The Company is subject to a number of risks similar to those of other small pharmaceutical companies. Principal among these risks are dependence on key individuals, competition from substitute products and larger companies, the successful development and marketing of its products in a highly regulated environment and the need to obtain additional financing necessary to fund future operations.
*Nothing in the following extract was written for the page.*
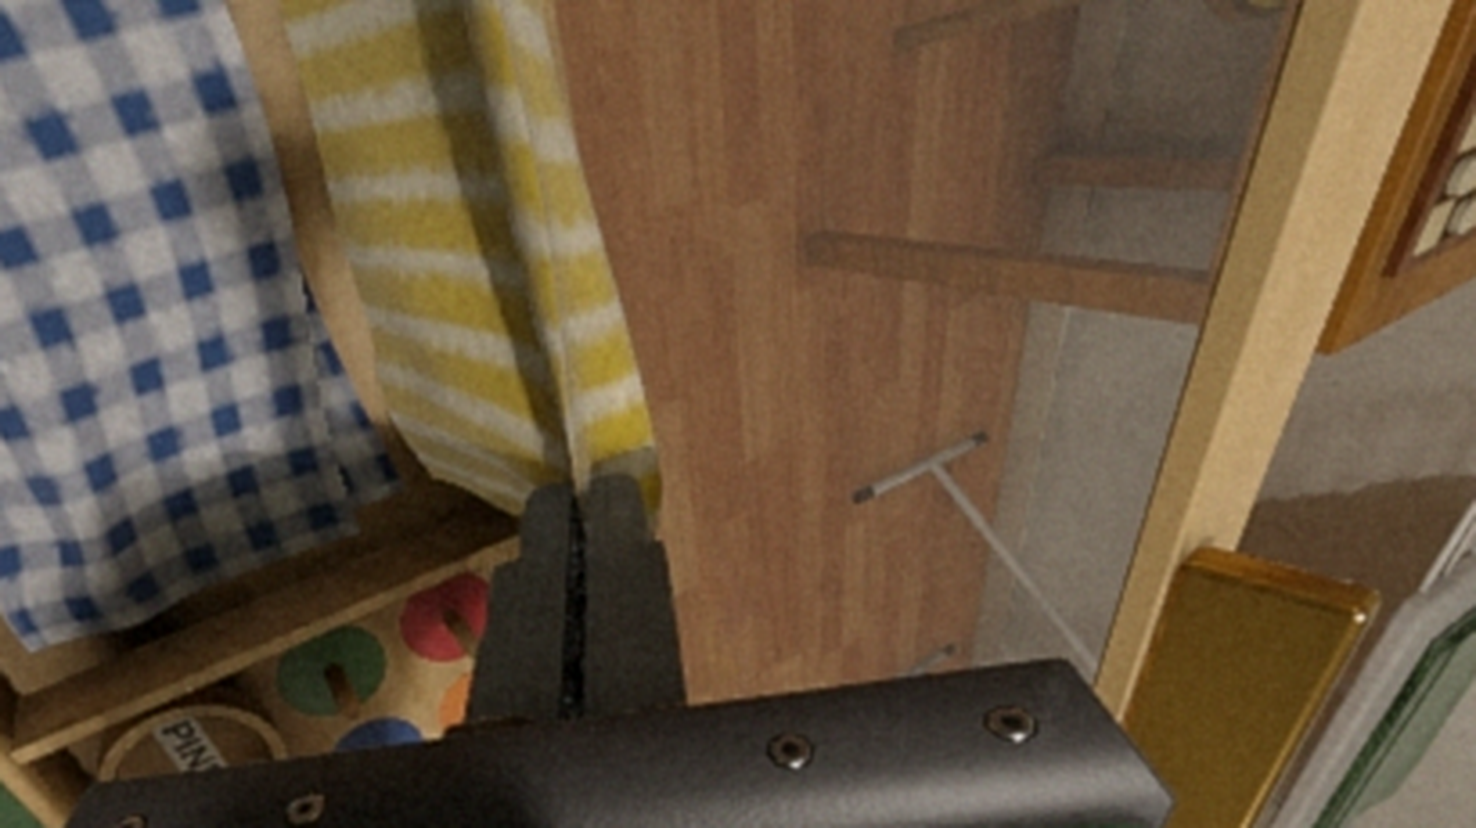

The accompanying financial statements have been prepared on a basis that assumes that the Company will continue as a going concern and that contemplates the continuity of operations, realization of assets and the satisfaction of liabilities and commitments in the normal course of business. The Company has incurred losses since inception in devoting substantially all of its efforts toward research and development and has an accumulated deficit of approximately $97,588,000 at December 31, 2018. During the year ended December 31, 2018 the Company generated a net loss of approximately $13,239,000 and the Company expects that it will continue to generate operating losses for the foreseeable future. These conditions raise substantial doubt about the Company’s ability to continue as a going concern.
The Company believes that its cash balance at December 31, 2018 is adequate to fund operations at budgeted levels into first quarter 2020. The Company’s ability to execute its operating plan beyond first quarter 2020 depends on its ability to obtain additional funding via the sale of equity and/or debt securities, a strategic transaction or otherwise. The Company plans to continue to actively pursue financing alternatives, but there can be no assurance that it will obtain the necessary funding, raising substantial doubt about the Company’s ability to continue as a going concern within one year of the date these financial statements are issued. The accompanying financial statements do not include any adjustments that might result from the outcome of this uncertainty.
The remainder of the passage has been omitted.